Еще через седьмицу длинный речной караван потянулся вниз по Днепру. Святослав и Свенельд со своими ратными берегом проводили его за пороги и остров Хортицу, опасаясь налета печенегов. Обратно они ехали рядом. Молодой князь расспрашивал старого опытного воина об основах полководческого умения. Варяг обещал на деле показать конский и пеший строй викингов, рассказать о битвах, удачных и проигранных хазарам, в которых он вместе с отцом Святослава Игорем принимал участие во время больших походов бывшего великого князя.
Глава 4
В конце мая в Киев к воеводе Претичу приехало несколько половцев. Пробыли они недолго, переговорили с боярином в его тереме, походили по торжищу, переправились через реку на перевозе и снова ушли в степь. Чуть позже воевода испросил у Святослава разрешения отбыть на пару седьмиц из города, взяв с собою два десятка конных.
– Что случилось, боярин? О чем тебе поведал гонец?
– У сестры моей, Гордиславы, внук родился. Ее сын, Итиль, всю родню на праздник приглашает. Грех не уважить, я с его отцом дружен был.
– Был?
– Два года назад подколодная в степи хана ужалила, прямо в становую жилу. Теперь Итиль ордою правит.
– И сколь он силен? – задумчиво произнес молодой князь.
– Тысяч семь конных может выставить. Среди сорока ханов печенежских он, пожалуй, самый сильный будет. Молод еще, поэтому не все вожди его почитают. Но это лишь вопрос времени и пары-тройки удачных походов, верно?
Святослав довольно долго молчал, машинально теребя ус. Потом вдруг вопросил:
– А могу и я с тобою поехать, воевода? В полоне не окажусь?
– Гостя степняк в полон не имает, княже. Законы гостеприимства они чтут. А только зачем тебе это?
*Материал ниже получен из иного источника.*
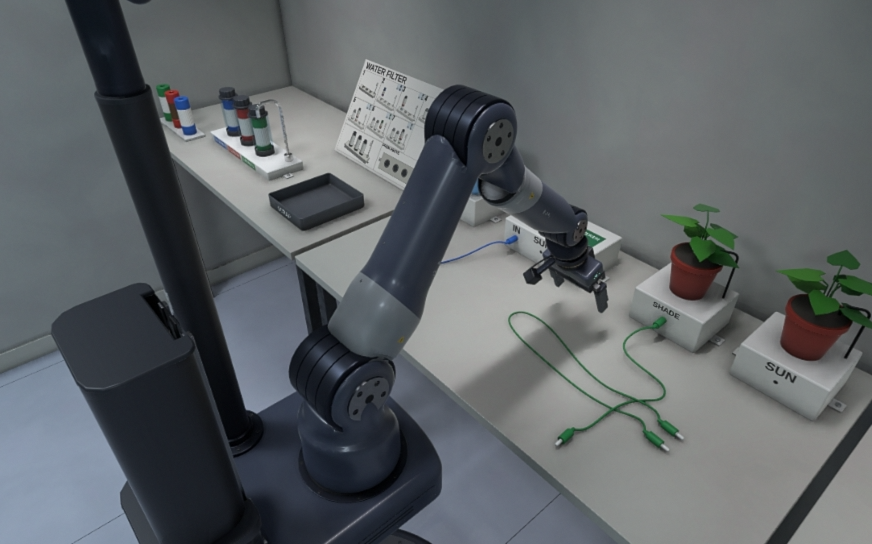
– Степь – наш сосед. Сильный сосед, надолго. Хотел бы с нею в мире жить, меча не вынимая. Если хан Итиль тоже молод, может, проще будет узелок дружбы завязать? А?!
Князь с улыбкою посмотрел на боярина. Тот задумчиво почесал затылок, потом задорно улыбнулся:
– А и хитер же ты, княже! Что ж, поехали. Только воев много не бери, полсотни, не более. И подарки подбери хорошие, чтоб сразу уважение свое выказать. Там, далее, на месте посмотрим.
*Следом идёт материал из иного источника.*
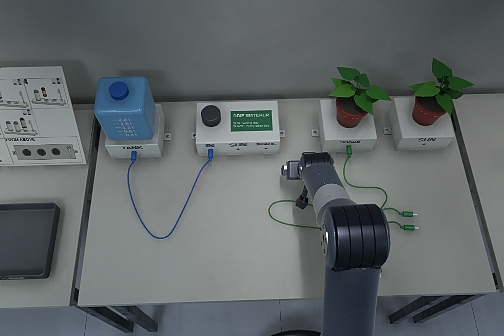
Свенельд был немало удивлен, когда Святослав сообщил ему о своем отъезде в степь. Расспросы ни к чему не привели: сын Ольги поведал лишь, что хочет поохотиться и промять своих молодых воев. Немногословен был и Претич. Оставив сына в Киеве, князь с Предславой и пятью десятками дружинников присоединился к воеводе. Через два дня русичи встретили первых половцев, а еще спустя сутки въехали в стойбище хана Итиля и его матери Гордиславы.
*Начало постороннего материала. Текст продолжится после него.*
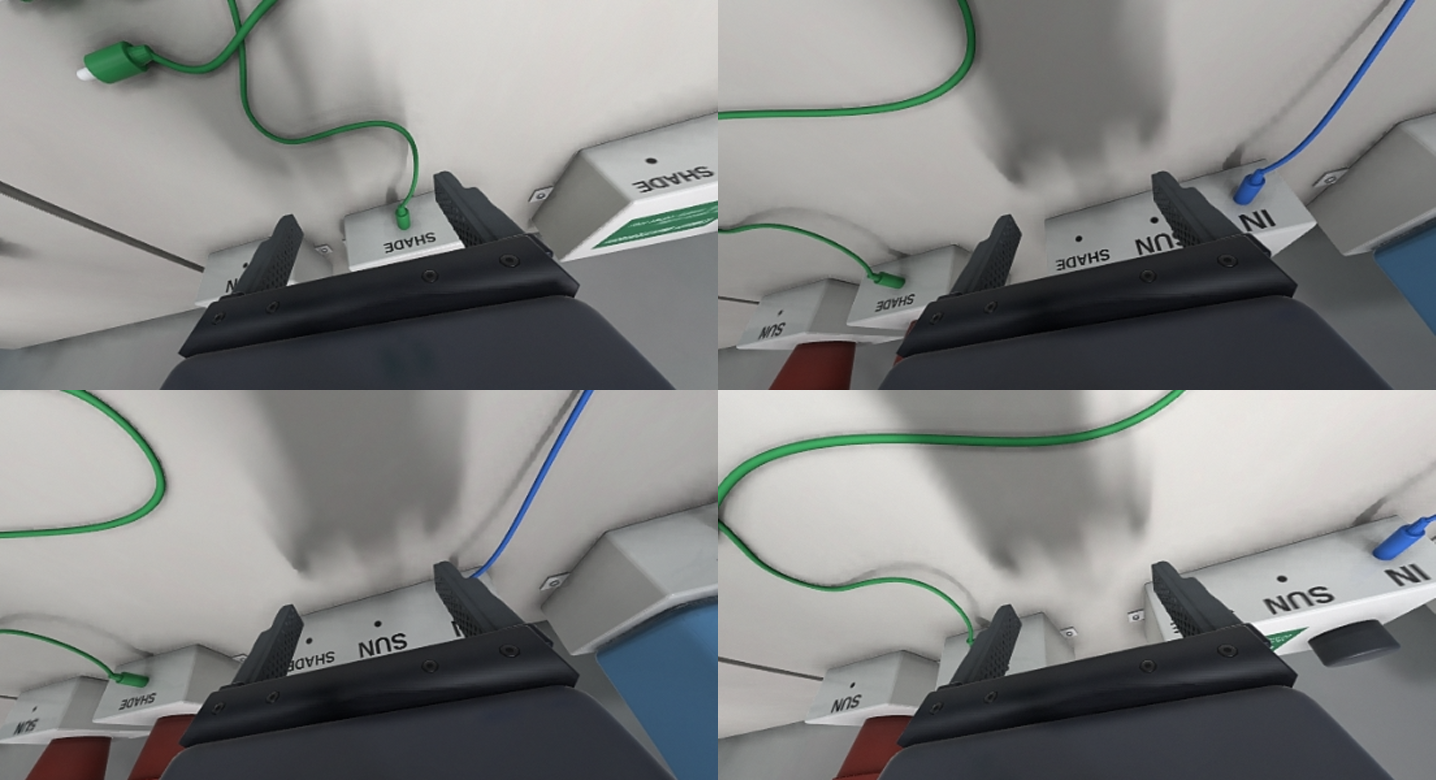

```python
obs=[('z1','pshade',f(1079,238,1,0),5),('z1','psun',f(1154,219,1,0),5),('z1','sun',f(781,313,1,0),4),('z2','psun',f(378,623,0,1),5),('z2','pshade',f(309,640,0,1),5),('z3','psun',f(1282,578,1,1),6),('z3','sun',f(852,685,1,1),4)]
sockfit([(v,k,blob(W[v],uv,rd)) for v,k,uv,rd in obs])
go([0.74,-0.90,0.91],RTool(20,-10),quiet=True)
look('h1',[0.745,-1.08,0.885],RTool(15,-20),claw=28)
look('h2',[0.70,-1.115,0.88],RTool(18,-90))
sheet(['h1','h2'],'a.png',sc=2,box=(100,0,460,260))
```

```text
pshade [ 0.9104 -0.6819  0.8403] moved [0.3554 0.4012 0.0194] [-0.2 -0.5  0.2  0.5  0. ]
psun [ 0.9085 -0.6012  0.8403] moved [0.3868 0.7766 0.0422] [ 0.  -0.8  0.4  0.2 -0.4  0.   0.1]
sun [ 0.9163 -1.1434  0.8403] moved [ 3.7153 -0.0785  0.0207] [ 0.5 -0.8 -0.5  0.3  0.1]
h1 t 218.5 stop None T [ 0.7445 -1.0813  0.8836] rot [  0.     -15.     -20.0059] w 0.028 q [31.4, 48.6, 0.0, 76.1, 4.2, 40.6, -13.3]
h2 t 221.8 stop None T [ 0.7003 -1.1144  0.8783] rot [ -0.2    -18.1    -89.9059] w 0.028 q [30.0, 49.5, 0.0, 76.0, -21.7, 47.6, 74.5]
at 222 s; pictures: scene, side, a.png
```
Весь трехдневный путь Святослав открыто любовался своей женой. Женщина была подобна разыгравшемуся мальчишке. То она с лихим визгом поднимала свою гнедую кобылу на дыбы, то бросала ее в дикий скач, плетью сшибая головки полыни. Предславу не смущало, что Претич и дружинники со смехом наблюдали за ее проказами. Однажды она свела свою лошадь с жеребцом князя, блестящими глазами заглянула в синеву его очей и шепнула:
– Прости, любый, что я такая шальная! Ничего не могу с собою поделать. Княгиня на меня такого страху нагнала, что только теперь я вновь почувствовала себя свободной!
– Что она тебе говорила? – насторожился Святослав.
– Ничего! Но ее молчание и взгляды были хуже поруба холодного. Она смотрела на меня так, словно б перед нею уже никого и нету… Прости, что так говорю о твоей матери, но… я боюсь ее!
Князь притянул жену и поцеловал в висок. Улыбка на миг покинула его лицо:
– Клянусь Перуном, я буду защищать тебя и Владислава до последнего вздоха! На этом свете у меня нет более дорогих людей. Езжай и никого не стесняйся, лада! Помни: ты – княгиня, а значит, вольна в своих поступках.